Zeng, W., Chatterjee, M. & Faik, A.(2008). Plant Physiology, Vol. 147.
Microsomal membranes from etiolated wheat (Triticum aestivum) seedlings cooperatively incorporated xylose (Xyl), arabinose, and glucuronic acid residues from their corresponding uridine 5′-diphosphosugars into an ethanol-insoluble glucurono(arabino)xylan (GAX)-like product. A glucuronyltransferase activity that is enhanced by the presence of UDP-Xyl was also identified in these microsomes. Wheat glucuronyltransferase activity was optimal at pH 7 and required manganese ions, and several lines of evidence suggest its involvement in GAX-like biosynthesis. The GAX characteristics of the 14C-product were confirmed by digestion with a purified endo-xylanase from Aspergillus awamori (endo-xylanase III) and by total acid hydrolysis, resulting in a Xyl:arabinose:glucuronic acid molar ratio of approximately 105:34:1. Endo-xylanase III released only three types of oligosaccharides in addition to free Xyl. No radiolabel was released as xylobiose, xylotriose, or xylotetraose, indicating the absence of long stretches of unbranched Xyl residues in the nascent GAX-like product. High-pH anion exchange chromatography analysis of the resulting oligosaccharides along with known arabinoxylan oligosaccharide standards suggests that a portion of the nascent GAX-like product has a relatively regular structure. The other portion of the [14C]GAX-like polymer was resistant to proteinase K, endo-polygalacturonase, and endo-xylanase III (GH11 family) but was degraded by Driselase, supporting the hypothesis that the xylan backbone in this portion of the product is most likely highly substituted. Size exclusion chromatography indicated that the nascent GAX-like polymer had an apparent molecular mass of approximately 10 to 15 kD; however, mature GAXs from wheat cell walls had larger apparent molecular masses (>66 kD).

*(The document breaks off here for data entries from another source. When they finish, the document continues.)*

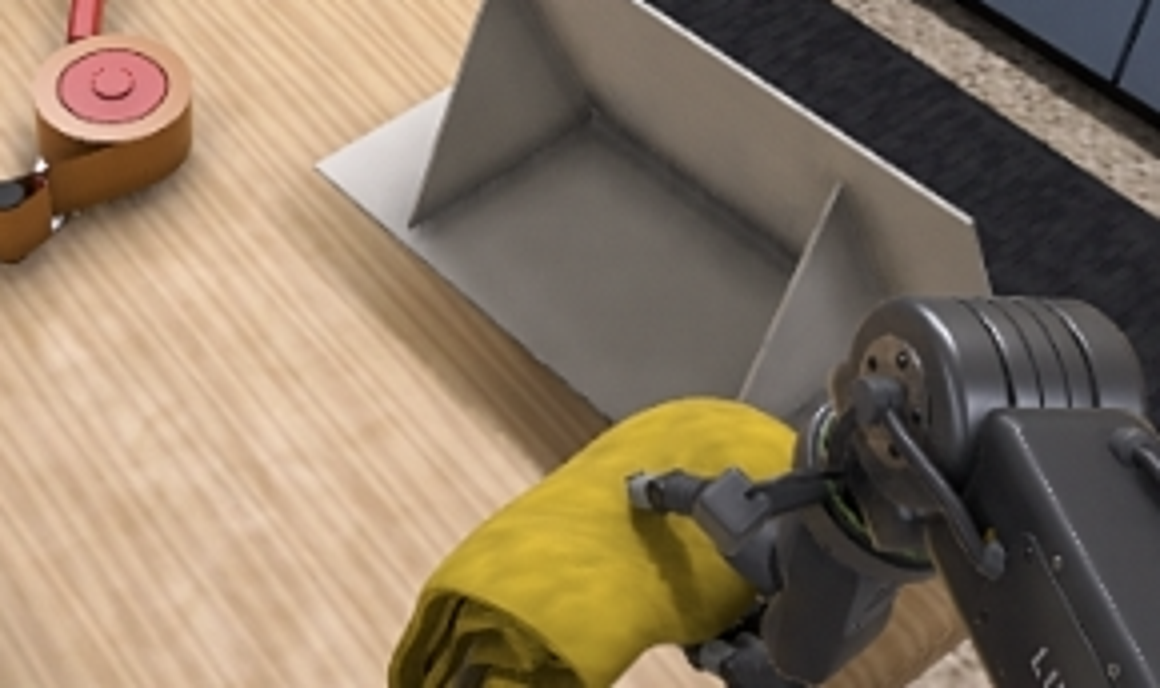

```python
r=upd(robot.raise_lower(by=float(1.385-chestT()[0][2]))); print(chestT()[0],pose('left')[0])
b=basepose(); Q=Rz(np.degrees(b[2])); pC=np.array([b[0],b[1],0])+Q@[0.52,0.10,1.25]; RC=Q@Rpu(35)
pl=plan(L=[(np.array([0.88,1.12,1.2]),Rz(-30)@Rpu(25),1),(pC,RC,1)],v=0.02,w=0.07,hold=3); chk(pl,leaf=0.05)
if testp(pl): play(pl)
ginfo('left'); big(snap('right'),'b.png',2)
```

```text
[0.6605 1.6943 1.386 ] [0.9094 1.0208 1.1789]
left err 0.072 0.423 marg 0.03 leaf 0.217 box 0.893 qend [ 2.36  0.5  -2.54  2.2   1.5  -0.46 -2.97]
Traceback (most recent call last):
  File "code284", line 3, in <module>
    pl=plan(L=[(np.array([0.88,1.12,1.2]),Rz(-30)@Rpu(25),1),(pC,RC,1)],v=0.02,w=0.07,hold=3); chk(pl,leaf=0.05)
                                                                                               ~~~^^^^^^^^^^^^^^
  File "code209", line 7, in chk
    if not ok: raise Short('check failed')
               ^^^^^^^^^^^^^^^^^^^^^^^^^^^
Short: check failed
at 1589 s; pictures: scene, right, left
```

The Structural Basis for Catalysis and Specificity of the Pseudomonas cellulosa α-Glucuronidase, GlcA67A.
Nurizzo, D., Nagy, T., Gilbert, H. J. & Davies, G. J. (2002). Structure, 10(4), 547-556.
α-glucuronidases, components of an ensemble of enzymes central to the recycling of photosynthetic biomass, remove the α-1,2 linked 4-O-methyl glucuronic acid from xylans. The structure of the α-glucuronidase, GlcA67A, from Pseudomonas cellulosa reveals three domains, the central of which is a (β/α)8 barrel housing the catalytic apparatus. Complexes of the enzyme with the individual reaction products, either xylobiose or glucuronic acid, and the ternary complex of both glucuronic acid and xylotriose reveal a “blind” pocket which selects for short decorated xylooligosaccharides substituted with the uronic acid at their nonreducing end, consistent with kinetic data. The catalytic center reveals a constellation of carboxylates; Glu292 is poised to provide protonic assistance to leaving group departure with Glu393 and Asp365 both appropriately positioned to provide base-catalyzed assistance for inverting nucleophilic attack by water.